Everybody had expressed his or her sorrow in their own way. Everybody had felt the necessity to revise his or her relations with Madame Perla under the circumstances. Lilica had felt that she had lost her mainstay; she had had an unshakable belief that the strongest and most reliable woman in her life would shelter her under her wings till the end of her life. This conviction of hers was her only alternative. Madame Roza had tried once again to divest her from her identity as the alien spinster of the family. As for his father, it was the period during which he would, in conjunction with his wife, revise their past and evaluate their achievements and failures, and for him it was time to assume a paternal duty with a new responsibility. From that day on they felt closer to each other. It was as though everybody had attempted to pay Madame Perla the cost of what had been acquired in the past with a true piece of themselves. Throughout the first nights, mother and son would sit for long hours talking of the days they had spent at Halıcıoğlu. He asked her to tell him about past incidents as she patiently narrated them to the best of her recollection, trying to recall all the details. These details were indispensable for both of them in order to build up a new world of confidence through legend.

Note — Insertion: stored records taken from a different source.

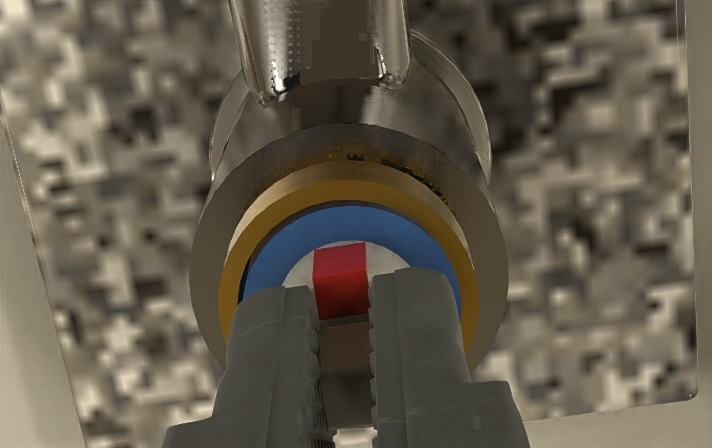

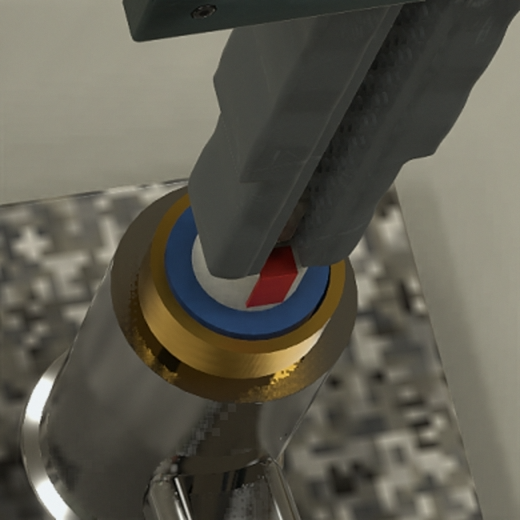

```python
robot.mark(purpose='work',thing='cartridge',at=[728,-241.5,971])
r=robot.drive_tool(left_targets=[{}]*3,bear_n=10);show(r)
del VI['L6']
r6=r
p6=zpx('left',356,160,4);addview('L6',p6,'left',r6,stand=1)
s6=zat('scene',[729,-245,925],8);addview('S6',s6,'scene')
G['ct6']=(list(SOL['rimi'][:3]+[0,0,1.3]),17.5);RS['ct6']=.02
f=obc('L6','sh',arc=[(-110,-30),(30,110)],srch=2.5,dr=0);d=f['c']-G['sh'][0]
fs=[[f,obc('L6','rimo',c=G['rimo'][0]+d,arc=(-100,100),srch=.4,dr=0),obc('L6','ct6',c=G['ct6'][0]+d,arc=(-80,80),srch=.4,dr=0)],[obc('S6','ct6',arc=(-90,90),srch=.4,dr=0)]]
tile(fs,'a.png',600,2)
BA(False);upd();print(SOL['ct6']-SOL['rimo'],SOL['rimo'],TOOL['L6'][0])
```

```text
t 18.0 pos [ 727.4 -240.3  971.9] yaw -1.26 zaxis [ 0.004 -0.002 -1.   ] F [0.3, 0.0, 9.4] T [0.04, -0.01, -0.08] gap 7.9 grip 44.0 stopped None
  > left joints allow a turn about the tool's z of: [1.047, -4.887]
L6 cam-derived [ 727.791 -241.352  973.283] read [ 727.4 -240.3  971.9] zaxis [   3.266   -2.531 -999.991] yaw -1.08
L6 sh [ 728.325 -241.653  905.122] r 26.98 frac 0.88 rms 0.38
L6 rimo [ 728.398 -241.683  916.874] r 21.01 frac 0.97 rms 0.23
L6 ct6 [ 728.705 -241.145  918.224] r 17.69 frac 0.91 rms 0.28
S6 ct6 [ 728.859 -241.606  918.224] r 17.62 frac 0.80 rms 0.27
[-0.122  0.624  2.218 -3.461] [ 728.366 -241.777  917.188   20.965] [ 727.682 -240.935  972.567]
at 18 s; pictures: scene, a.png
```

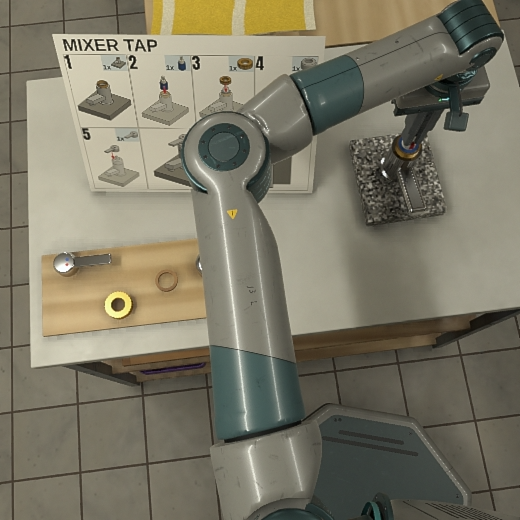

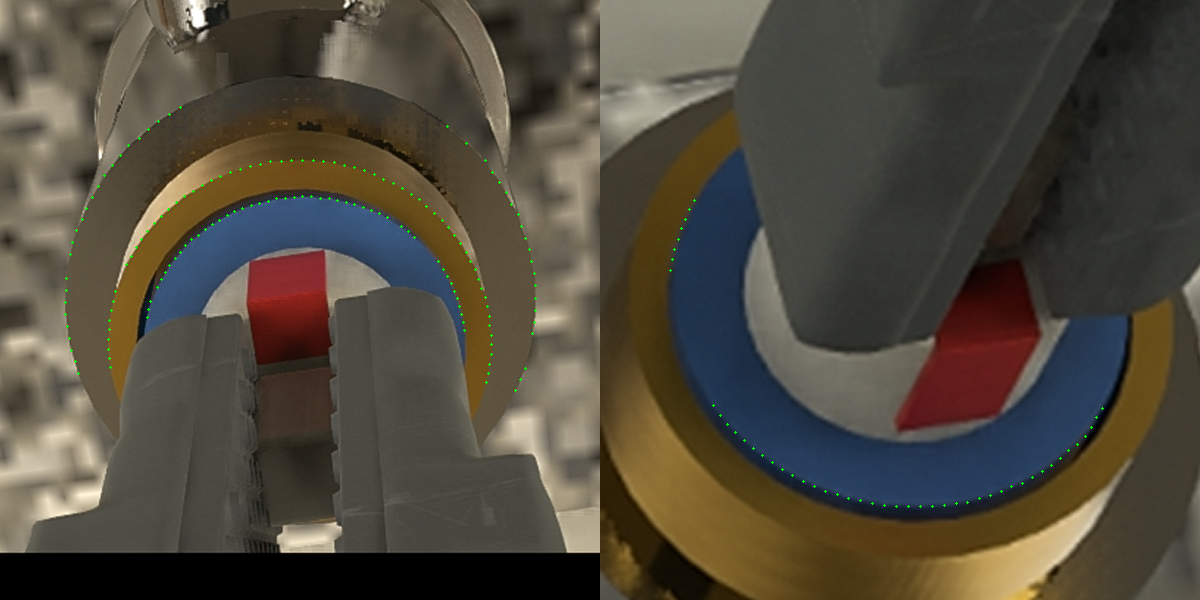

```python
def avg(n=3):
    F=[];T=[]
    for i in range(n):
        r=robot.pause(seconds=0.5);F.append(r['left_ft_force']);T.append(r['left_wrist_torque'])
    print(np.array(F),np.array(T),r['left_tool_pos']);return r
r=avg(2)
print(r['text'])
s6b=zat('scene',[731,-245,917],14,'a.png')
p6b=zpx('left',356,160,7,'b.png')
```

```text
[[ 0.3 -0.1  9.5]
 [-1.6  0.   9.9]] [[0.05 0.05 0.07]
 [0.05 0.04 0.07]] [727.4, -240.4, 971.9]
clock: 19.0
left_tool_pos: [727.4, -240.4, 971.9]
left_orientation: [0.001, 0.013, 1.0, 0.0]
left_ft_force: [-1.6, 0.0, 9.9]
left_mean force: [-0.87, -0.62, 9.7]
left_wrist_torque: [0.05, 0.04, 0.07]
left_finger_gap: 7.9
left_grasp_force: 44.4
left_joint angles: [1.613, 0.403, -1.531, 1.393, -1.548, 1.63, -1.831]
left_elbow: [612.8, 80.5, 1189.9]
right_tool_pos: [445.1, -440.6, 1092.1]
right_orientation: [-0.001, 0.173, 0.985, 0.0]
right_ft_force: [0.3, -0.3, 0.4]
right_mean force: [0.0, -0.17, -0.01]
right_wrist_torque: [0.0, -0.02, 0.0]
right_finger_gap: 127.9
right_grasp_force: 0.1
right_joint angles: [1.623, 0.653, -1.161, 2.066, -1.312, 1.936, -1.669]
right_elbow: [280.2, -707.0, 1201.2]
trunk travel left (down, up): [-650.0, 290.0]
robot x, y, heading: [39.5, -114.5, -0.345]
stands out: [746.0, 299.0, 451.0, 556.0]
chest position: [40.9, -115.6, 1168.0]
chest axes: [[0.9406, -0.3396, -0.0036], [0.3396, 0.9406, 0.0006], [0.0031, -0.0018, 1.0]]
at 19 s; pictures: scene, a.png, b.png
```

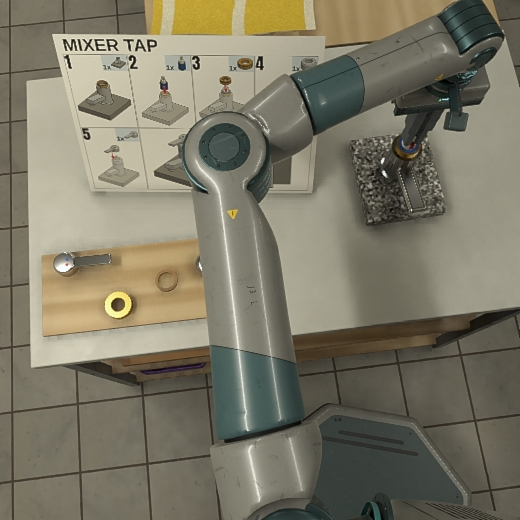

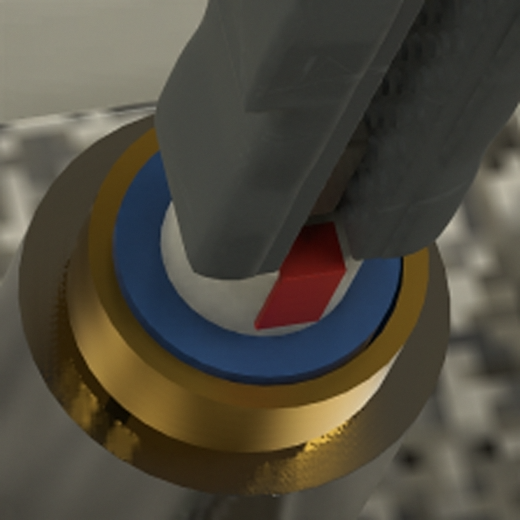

Madame Perla now and then had long talks with her husband. She was inclined, however, to listen rather than to speak; the latter spoke to her about daily events, kept her informed of the developments in the outside world. They had had their legends in the past; legends rediscovered, taking different steps toward them. They lived in separate rooms; they were like two close friends under the same roof. This separation was his mother’s choice. It seemed that it was for her a preparation for the world to which she wanted to devote herself. Both reality and dream had their equal share in that world. She had become accustomed to finding her way in the house by gingerly groping along; throughout the twenty-four hours during which darkness surrounded her, she was able to manage on her own. These ways of hers they could understand; ways quite different from the road of solitude they could never approach. Certain mornings he observed bruises on his mother’s forehead or arms. When he asked her about them, she simply said: “Don’t bother! The clumsy age!” or “I bumped against the door.” The causes were all too evident. Madame Perla, who influenced people by her demeanor and attractive figure, banged her head and arms here and there during her sleepless night walks. At such moments tears rushed to his eyes; he would have liked to embrace her and kiss her. He had not taken that huge, little step at the time. The reason? Brooding on the answer to this question created in him a sense that everything seemed to have been settled. When the time came, he had already become inured to it. He had given up asking questions and probing into issues of which he had had surfeit knowledge. He knew that she gingerly wandered on certain nights in the corridors and rooms when everybody was fast asleep, touching the objects around her, especially the old ones, while holding conversations most probably with the Madame Perlas of yore in an incomprehensible language. When he woke up in the middle of the night to answer nature’s call, he had had the opportunity to see her. He knew that he had to be careful not to make any noise and leave her to manage on her own. Quite probably, they were her brightest hours, when she felt she most existed.